Pope's call for dialogue: One Christian's response
| BEND, ORE.
Pope Benedict XVI's speech in Germany last month was widely criticized as offensive to Muslims. But the violent reaction of some Muslims to a 14th-century interfaith dialogue he quoted obscured the broader theme of the address: "the reasonableness of faith."
Indeed, the point of the controversial reference was to emphasize that those who spread religious teachings must do so by reason, not by force. And it is on the basis of reason that he hoped to build a framework for interreligious dialogue.
But how can faiths firmly different from one another ever truly agree without one side converting? The Roman Catholic Church has dialogued for years with many faiths, from Muslims to Buddhists to Baptists, with no real doctrinal agreement.
Even supposed recent achievements of Christian unity fail on closer inspection.
On Oct. 31, 1999, after 30 years of serious dialogue, representatives of the Roman Catholic Church and the Lutheran World Federation signed a docu- ment at Augsburg, Germany, titled "Joint Declaration on the Doctrine of Justification" (JDDJ).
It purported to reach agreement on this central issue of the Reformation. But today, it's seen as more of a political document than a shared creed. In their actual beliefs and practices, both sides remain as far apart as ever.
The Reformation began Oct. 31, 1517, when Martin Luther nailed his disputation to the Wittenberg church door. He was angered by the pope's offer to release dead relatives from purgatory to heaven for a fee. The sale of indulgences ignited the Reformation. Yet this critical issue is not even mentioned in JDDJ. So much for 30 years of dialogue. Is it fruitless?

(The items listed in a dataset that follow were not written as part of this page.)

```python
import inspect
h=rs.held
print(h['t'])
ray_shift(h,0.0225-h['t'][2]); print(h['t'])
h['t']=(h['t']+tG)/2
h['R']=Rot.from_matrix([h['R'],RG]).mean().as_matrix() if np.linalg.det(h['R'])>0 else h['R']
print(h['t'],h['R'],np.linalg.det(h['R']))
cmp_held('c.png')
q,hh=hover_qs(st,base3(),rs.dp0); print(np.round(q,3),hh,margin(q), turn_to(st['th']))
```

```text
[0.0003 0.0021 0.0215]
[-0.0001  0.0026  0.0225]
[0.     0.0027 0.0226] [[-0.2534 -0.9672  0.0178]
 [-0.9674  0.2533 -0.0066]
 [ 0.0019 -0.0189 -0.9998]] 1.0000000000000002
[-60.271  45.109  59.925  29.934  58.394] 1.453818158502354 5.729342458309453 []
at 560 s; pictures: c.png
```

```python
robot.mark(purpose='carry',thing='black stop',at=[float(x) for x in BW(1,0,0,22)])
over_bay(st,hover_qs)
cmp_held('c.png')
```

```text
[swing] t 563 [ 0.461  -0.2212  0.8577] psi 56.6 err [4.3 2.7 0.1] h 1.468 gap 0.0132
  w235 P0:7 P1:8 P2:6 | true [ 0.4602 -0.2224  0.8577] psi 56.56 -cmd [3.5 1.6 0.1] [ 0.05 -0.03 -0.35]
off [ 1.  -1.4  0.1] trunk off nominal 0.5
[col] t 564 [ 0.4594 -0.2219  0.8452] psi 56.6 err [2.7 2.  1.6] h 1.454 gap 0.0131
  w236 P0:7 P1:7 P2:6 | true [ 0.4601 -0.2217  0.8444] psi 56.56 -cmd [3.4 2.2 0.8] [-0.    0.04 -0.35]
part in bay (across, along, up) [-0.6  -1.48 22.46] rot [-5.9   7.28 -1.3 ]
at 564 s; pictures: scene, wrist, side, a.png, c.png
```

Dialogue wrongly assumes that opposing ideas can be harmonized. Jesus Christ did not command His disciples to dialogue, but to "preach the gospel." The gospel claims that Jesus died for the sins of the world, was resurrected, and, as Peter declared, "Neither is there salvation in any other..." (Acts 4:12). The gospel leaves nothing to "dialogue" about.
That doesn't mean Christians shouldn't talk with others. From scripture alone, Paul "reasoned with them ... disputed in the synagogue ... and persuaded the Jews and the Greeks" (Acts 17, 18). He declared that Jesus was the Messiah because He fulfilled biblical prophecies. Everyone was free to check the evidence and decide for themselves.
The pope's call for dialogue rings hollow. He mentioned the 16th-century Reformation and its motto, "sola scriptura" – the principle that the Bible is the only, not just primary, spiritual authority. But he failed to admit that his church still opposes this concept as firmly as it did at the Council of Trent (1545-63).
The Vatican no longer uses torture or the sword as a threat, but it hasn't rescinded its anathemas, or curses, against Protestants. For all the current talk about dialogue and ecumenism, its earlier decrees declaring that there is no salvation outside submission to the Catholic Church have never been rescinded.
Pope Benedict argued, and rightly so, that "Whoever would lead someone to faith needs the ability to speak well and to reason properly, without violence and threats...." Indisputably, such threats prevent a reasonable faith from being formed.
Truth is not created by government legislation nor by church decree. It simply is, awaiting discovery, acceptance, and obedience. The Bible declares: "Come now, and let us reason together, saith the Lord" (Isaiah 1:18). On this basis the early church was established, and this consensus should still be possible today.
• Dave Hunt is cofounder of The Berean Call and author of "Judgment Day! Islam, Israel and the Nations."
Excerpts from the pope's talk at Regensburg, Germany last month:
...[14th century Byzantine emperor Manuel II] addresses his interlocutor with a startling brusqueness, a brusqueness that we find unacceptable, on the central question about the relationship between religion and violence in general, saying: "Show me just what Muhammad brought that was new, and there you will find things only evil and inhuman, such as his command to spread by the sword the faith he preached."
...For philosophy and, albeit in a different way, for theology, listening to the great experiences and insights of the religious traditions of humanity, and those of the Christian faith in particular, is a source of knowledge, and to ignore it would be an unacceptable restriction of our listening and responding.
...The courage to engage the whole breadth of reason, and not the denial of its grandeur – this is the program with which a theology grounded in Biblical faith enters into the debates of our time. "Not to act reasonably, not to act with logos, is contrary to the nature of God," said Manuel II, according to his Christian understanding of God, in response to his Persian interlocutor. It is to this great logos, to this breadth of reason, that we invite our partners in the dialogue of cultures.